That’s going to get some fantasies racing

But it seems X-Files star Gillian Anderson is rather more well-versed in trendy buzzwords.

In an interview where she opened up about her relationships, the bisexual actress, 49, said that she believes all humans are ‘intersectional, complicated beings’.

Rocco, maybe get Steve of the Squirrels to write a script or two for you?

14 thoughts on “That’s going to get some fantasies racing”

  1. It’s a puff piece (behind Times paywall) for a new series of The X Files. First episode to be titled: “Where did I leave my glasses?”

  2. The photos of Gillian’s first husband, second husband, and present boyfriend read like a Greek alphabet: alpha, beta, and gamma males, in that order.

  3. Christ! The idea of Ruth Davidson sitting around the house in anything other than complete NCBW rig chills the blood.

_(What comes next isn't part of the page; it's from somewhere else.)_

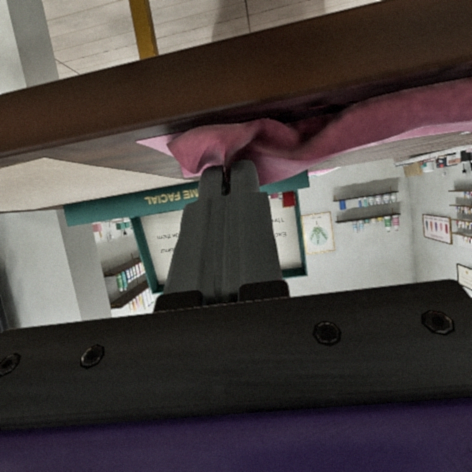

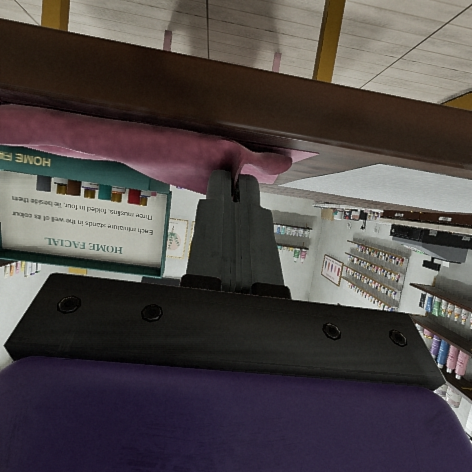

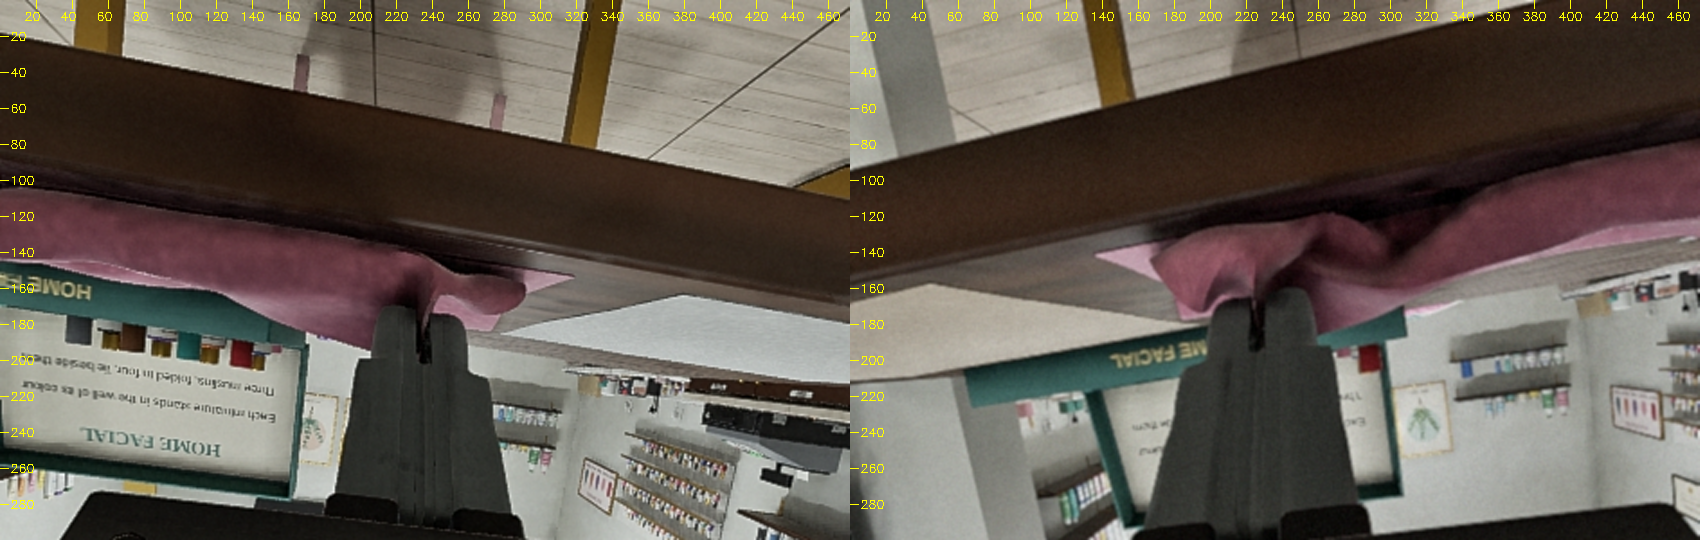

  4. Miss Anderson–a “My Darling Clementine” 49–rose to fame and stardom in men’s fantasies playing the character of Dana Scully . About as straight a young woman as could exist–even tho’ she didn’t. It was that –combined of course with her undoubted young beauty– that made Miss Anderson a success in her career.

    That she has acting skills is also true. She would need them in order that such an …”unusual” shall we say.. real life personality could be a huge success portraying an extremely normal woman.

    Miss Anderson’s marriages and “romantic” history point out that actresses and the characters they play are most often two very different things. The trail of emotional wreckage in this case clearly illustrates that point yet again.

    Accepting advice on relationships from the actress would be…. ill-advised, to say the least.

  5. Actress in spouting nonsense shocker!

    I seem to remember she ‘came out’ in a similarly self-promotional fashion. Don’t think there’s much evidence of keen lezzing, just enough to get the more desperate of her aging fans reaching for the tissues.

    You still would though…

  6. OT but worth drawing attention to this post on Samizdata:
    Refers to this:
    Tuesday, January 30, 2018
    An unexpected encounter with a monster

    I went to a series of talks on Sunday at Birkbeck College. They are part of the Weekend University programme established by Niall McKeever — an excellent initiative that I commend to you. They were about the psychology of behaviour change and I thought they might help me in my quest to establish healthier habits as I seek to address my long standing weight problem.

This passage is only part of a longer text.